Ambassador of Russia to Ireland
- Incumbent
- Assumed office 26 July 2017
- President: Vladimir Putin
- Preceded by: Maksim Peshkov [ru]

Director of the State Protocol Department of the Russian Ministry of Foreign Affairs
- In office 14 June 2011 – 2017
- Preceded by: Boris Marchuk [ru]
- Succeeded by: Igor Bogdashev [ru]

Ambassador of Russia to Chile
- In office 3 June 2005 – 8 June 2011
- Preceded by: Vladimir Chkhikvadze [ru]
- Succeeded by: Mikhail Orlovets [ru]

Personal details
- Born: 9 December 1957 (age 68)
- Alma mater: Moscow State Institute of International Relations
- Awards: Order of Friendship Medal of the Order "For Merit to the Fatherland" Second Class

= Yury Anatoliyevich Filatov =

Russian ambassador to Ireland

Yury Anatoliyevich Filatov (Russian: Юрий Анатольевич Филатов; born 9 December 1957) is a Russian diplomat. He has served as the ambassador to Chile between 2005 and 2011, director of the State Protocol Department of the Russian Ministry of Foreign Affairs between 2011 and 2017, and as the incumbent Russian ambassador to Ireland since 2017.

==Early career==
Filatov was born on 9 December 1957, and graduated from the Moscow State Institute of International Relations in 1979. His first assignment, from 1979 until 1981, was to the Soviet embassy in Washington. He returned there for a second posting between 1985 and 1989, and for a third time after the dissolution of the Soviet Union in 1991, between 1994 and 1999. He had by this time moved from working for the Soviet Ministry of Foreign Affairs to its Russian successor. He was deputy director of the Ministry of Foreign Affairs's North America Department between 2000 and 2002, and then Minister-Counselor of the Russian embassy in Canada from 2002 until 2005.

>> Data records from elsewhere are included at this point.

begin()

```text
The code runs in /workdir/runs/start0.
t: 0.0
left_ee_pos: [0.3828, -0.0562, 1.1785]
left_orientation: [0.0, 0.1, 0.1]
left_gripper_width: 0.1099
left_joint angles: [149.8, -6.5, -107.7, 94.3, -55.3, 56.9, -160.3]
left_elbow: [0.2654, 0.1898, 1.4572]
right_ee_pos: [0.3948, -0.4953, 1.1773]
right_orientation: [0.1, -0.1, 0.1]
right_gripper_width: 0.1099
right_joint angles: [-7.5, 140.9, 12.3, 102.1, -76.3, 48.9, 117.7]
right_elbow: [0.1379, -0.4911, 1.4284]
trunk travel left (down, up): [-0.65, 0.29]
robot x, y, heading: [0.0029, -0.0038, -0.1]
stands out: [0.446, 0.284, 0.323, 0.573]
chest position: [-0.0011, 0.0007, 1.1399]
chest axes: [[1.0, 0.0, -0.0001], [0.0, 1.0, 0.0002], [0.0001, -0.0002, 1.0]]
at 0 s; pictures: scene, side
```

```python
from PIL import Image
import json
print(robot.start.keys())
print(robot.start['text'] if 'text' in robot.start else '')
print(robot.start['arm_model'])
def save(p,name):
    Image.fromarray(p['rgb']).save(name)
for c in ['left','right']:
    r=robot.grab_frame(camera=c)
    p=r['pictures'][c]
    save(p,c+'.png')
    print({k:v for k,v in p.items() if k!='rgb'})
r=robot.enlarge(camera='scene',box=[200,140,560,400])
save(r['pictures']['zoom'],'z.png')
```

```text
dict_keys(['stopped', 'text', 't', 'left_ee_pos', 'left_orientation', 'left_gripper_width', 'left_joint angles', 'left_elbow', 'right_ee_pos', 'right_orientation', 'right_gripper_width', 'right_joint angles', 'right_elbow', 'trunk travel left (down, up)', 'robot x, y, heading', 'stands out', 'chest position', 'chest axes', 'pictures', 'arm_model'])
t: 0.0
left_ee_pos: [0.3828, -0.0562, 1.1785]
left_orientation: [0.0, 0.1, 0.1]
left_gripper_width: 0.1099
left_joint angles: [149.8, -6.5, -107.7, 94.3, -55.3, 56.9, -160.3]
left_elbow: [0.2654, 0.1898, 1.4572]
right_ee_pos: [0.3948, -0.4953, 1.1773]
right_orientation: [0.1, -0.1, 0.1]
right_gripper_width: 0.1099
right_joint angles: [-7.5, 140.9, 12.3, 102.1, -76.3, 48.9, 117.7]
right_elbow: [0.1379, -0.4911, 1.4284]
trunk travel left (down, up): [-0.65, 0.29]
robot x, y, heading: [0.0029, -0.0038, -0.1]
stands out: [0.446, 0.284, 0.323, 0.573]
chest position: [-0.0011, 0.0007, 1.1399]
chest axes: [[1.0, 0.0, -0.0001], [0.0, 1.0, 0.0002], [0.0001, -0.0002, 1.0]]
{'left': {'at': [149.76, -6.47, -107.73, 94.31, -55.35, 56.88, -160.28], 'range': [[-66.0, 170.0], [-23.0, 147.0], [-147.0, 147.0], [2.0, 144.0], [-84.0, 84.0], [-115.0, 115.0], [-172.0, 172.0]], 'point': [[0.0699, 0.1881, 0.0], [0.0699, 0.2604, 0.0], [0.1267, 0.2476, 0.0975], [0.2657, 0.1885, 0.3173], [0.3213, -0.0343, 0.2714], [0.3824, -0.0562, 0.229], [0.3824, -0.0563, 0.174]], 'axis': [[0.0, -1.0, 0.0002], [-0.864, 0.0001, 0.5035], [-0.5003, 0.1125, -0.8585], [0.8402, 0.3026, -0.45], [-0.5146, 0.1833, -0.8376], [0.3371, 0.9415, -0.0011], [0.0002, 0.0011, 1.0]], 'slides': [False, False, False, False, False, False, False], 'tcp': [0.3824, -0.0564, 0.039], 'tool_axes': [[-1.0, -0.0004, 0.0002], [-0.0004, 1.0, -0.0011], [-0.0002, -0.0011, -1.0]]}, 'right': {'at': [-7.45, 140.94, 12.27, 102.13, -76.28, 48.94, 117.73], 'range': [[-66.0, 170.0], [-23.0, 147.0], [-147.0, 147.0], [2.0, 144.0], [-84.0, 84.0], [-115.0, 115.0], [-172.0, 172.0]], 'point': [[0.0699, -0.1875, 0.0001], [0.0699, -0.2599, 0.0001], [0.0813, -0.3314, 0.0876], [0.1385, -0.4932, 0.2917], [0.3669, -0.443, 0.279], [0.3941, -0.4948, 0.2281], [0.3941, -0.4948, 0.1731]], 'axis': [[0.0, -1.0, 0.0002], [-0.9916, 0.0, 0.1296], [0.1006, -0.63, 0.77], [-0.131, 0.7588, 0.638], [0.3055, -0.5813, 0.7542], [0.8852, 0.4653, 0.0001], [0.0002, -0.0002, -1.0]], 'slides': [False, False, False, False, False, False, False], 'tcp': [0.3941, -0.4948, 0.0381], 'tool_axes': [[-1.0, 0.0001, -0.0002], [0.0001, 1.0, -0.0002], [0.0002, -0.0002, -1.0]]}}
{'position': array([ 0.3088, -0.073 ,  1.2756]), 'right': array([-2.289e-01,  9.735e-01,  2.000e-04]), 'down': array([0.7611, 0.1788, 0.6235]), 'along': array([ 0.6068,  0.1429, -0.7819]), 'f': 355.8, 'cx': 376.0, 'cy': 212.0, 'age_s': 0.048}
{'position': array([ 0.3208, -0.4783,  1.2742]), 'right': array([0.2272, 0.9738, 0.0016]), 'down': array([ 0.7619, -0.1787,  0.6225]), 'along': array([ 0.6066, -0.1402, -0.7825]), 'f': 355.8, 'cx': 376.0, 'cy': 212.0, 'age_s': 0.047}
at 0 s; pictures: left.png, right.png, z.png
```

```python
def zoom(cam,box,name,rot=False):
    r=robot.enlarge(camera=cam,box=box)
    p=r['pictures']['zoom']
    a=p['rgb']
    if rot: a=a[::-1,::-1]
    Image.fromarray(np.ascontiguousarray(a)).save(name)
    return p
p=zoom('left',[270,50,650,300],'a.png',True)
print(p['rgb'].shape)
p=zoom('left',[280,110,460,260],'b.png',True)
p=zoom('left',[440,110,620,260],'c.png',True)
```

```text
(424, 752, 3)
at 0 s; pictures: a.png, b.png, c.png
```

On 3 June 2005, Filatov was appointed ambassador of Russia to Chile, a post he held until 8 June 2011. On his return to Russia he became head of the ministry's State Protocol Department. He held this position until his appointment on 26 July 2017 to be ambassador to Ireland.

==Ambassador to Ireland==
===Skripal affair===

As a result of the Skripal affair, Simon Coveney informed the ambassador that "the accreditation of a member of his staff with diplomatic status is to be terminated". The ambassador appeared on Claire Byrne Live and said that Ireland should put its own interests first, not those of another country and also said:

"The only thing I know for sure, from the onset of the whole incident on 4 March in Salisbury – the British Government has moved away from dealing with that in a responsible manner. So, they preferred to wage a propaganda campaign, unprecedented, surely."

===2022 Russian military exercise controversy===

During the controversy Ambassador Filatov met with members of the Irish South and West Fish Producers Organisation.

===Russo-Ukrainian crisis===

On 2 February 2022, Mr Filatov explained to an Oireachtas committee that there was an "almost daily drumbeat of so-called imminent Russian invasion of Ukraine" and stated there were no facts to support the invasion "fantasy". He said "The most pressing issue facing Russia, Europe and beyond is the threat to Russian national security resulting from the eastward expansion of NATO" and this "is unacceptable behaviour and has to be dealt with".

In an interview on 16 February 2022 with Prime Time Mr Filatov believed the idea that Russia would invade Ukraine was "insane". He dismissed the suggestion that stationing Russian troops around borders with Ukraine was an act of aggression or that Russia planned on invading Ukraine at that time. He said "We do not have any political, economic, military or [any] other reason to do that. The whole idea is insane. If you knew something about the Russian and Ukrainian people you would never ask such a question". He said the troops would have returned to normal duties in about three to four weeks.

On 24 February 2022, Russia invaded Ukraine. On 25 February 2022 Mr Filatov was questioned during an interview by David McCullagh on RTÉ News: Six One TV show, in which he claimed that the war was started by the Ukrainian government.

On 29 March 2022 Mr Filatov was summoned to the Irish Department of Foreign Affairs and told of a decision to expel four senior diplomats from the Russian embassy, not including himself though. Mr Filatov did not object to this.

==Family and personal life==
Filatov has held the diplomatic rank of Ambassador Extraordinary and Plenipotentiary since 2014. He was awarded the Order of Friendship in 2023, and the Medal of the Order "For Merit to the Fatherland" second class in 2013. In addition to his native Russian, Filatov speaks English and Spanish. He is widower, with a son and a daughter.